UCLA International Institute, July 16, 2019 — The Andrew W. Mellon Foundation has awarded a two-year grant of $350,000 to UCLA to support a pilot project seeking to reframe how Middle Eastern studies are conceptualized and taught.
The grant will fund workshops, faculty-graduate student research groups and a major conference to inform the development of new curricula and teaching models on the Middle East and North Africa (MENA) region that can be shared with other universities, community colleges, high schools and the general public.
“The Center for Near Eastern Studies at UCLA is honored to receive this generous grant from the Mellon Foundation,” said Ali Behdad, director of CNES and the John Charles Hillis Professor of Literature in English. “This pilot program will provide a historical, legal and political overview and analysis of ethnic and religious minorities in MENA with the aims of broadening our understanding of the region and helping to transform scholarship and teaching on the Middle East and Africa,” he stated.
Behdad is a veteran of curriculum review and redesign, having overseen an overhaul of the UCLA English department as its former chair. This earlier effort, also funded by the Mellon Foundation, resulted in new and innovative courses that drew on the breadth and expertise of the department’s interdisciplinary faculty.

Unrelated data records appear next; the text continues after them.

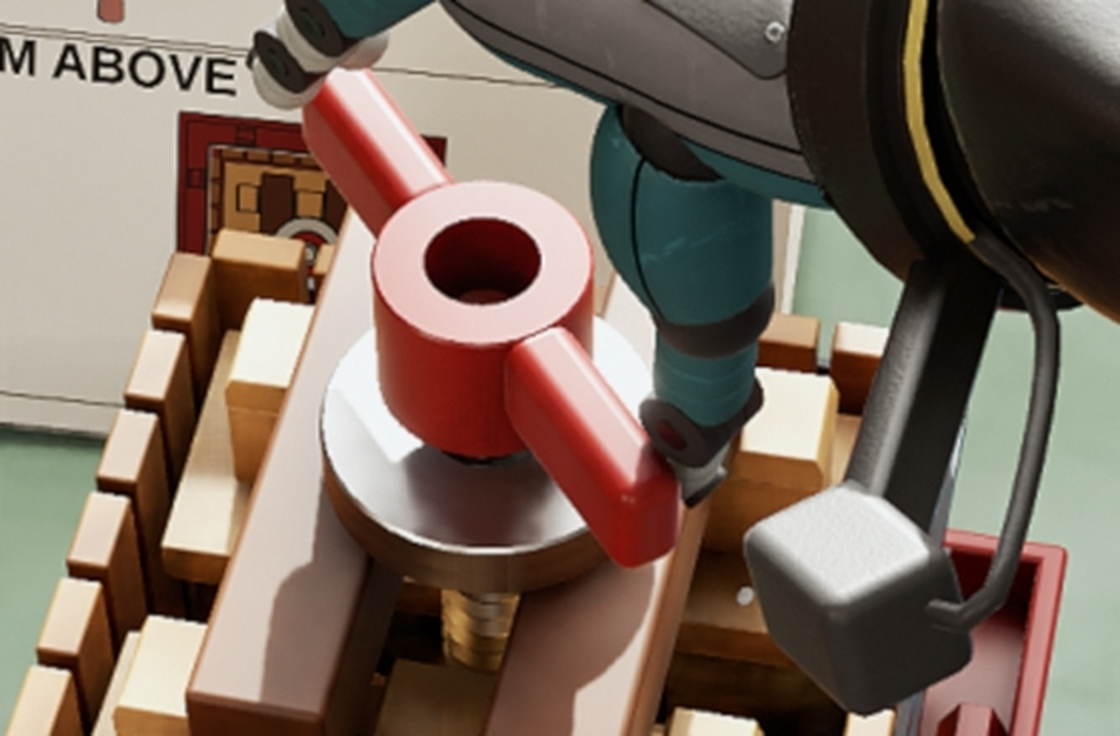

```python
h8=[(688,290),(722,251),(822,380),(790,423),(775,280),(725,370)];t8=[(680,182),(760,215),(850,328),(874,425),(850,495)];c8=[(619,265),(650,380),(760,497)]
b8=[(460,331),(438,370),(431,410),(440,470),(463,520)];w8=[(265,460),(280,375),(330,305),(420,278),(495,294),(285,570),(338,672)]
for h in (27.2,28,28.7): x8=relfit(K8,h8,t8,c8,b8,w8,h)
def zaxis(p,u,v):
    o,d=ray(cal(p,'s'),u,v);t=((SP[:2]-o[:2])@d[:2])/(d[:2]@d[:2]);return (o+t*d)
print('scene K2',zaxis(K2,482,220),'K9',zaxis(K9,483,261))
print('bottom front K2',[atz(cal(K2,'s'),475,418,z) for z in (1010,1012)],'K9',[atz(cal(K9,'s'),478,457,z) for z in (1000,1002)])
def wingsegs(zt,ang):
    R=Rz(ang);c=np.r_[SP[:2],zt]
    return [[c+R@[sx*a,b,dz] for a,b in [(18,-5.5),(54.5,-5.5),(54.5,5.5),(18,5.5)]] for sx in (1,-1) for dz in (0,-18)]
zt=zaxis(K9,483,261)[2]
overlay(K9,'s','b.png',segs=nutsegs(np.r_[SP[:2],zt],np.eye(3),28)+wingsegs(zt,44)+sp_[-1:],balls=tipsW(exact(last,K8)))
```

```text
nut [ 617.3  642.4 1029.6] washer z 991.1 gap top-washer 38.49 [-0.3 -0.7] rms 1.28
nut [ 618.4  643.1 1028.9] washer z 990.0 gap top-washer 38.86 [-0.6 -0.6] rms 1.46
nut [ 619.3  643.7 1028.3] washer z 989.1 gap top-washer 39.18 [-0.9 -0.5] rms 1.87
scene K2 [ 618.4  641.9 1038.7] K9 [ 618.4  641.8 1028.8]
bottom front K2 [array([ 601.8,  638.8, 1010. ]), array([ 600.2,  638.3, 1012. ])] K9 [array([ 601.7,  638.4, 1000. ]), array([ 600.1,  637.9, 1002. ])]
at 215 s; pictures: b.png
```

The new university-wide curricular project aims to use a similarly innovative approach to involve UCLA faculty and graduate students across campus, as well as leaders of Middle Eastern centers at other universities and non-academic members of the Los Angeles MENA community, in fostering a better public understanding of the region. This will be achieved in the classroom through new undergraduate and graduate courses for UCLA students designed with a new framework for pedagogy and learning, and outside the classroom through engaging students directly with local MENA community members and cultural events.

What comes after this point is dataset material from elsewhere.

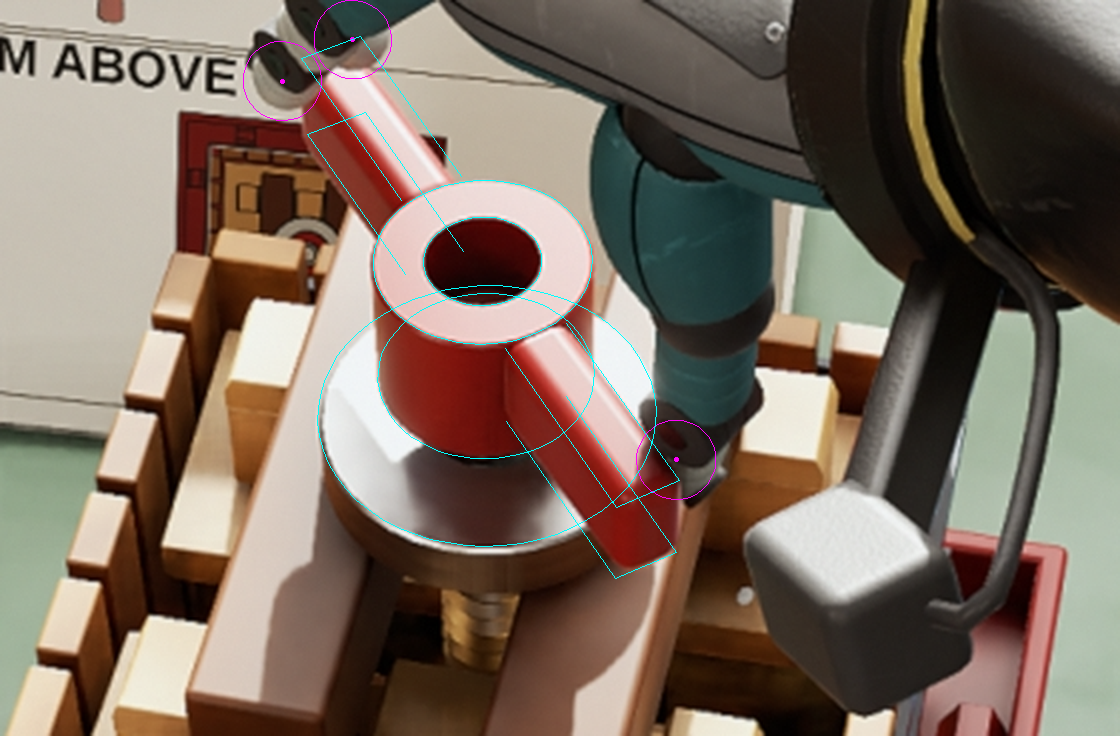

“The complexities of the modern Middle East are grounded in histories and cultures that are poorly understood in the U.S. This initiative will advance our understanding of this critical region through both curricular innovations and a new way of framing Middle East studies,” explained Behdad. “And at a time when government funding for Middle East programs is diminishing and public demand for expertise is increasing, the need to foster better understanding of the region has never been greater.”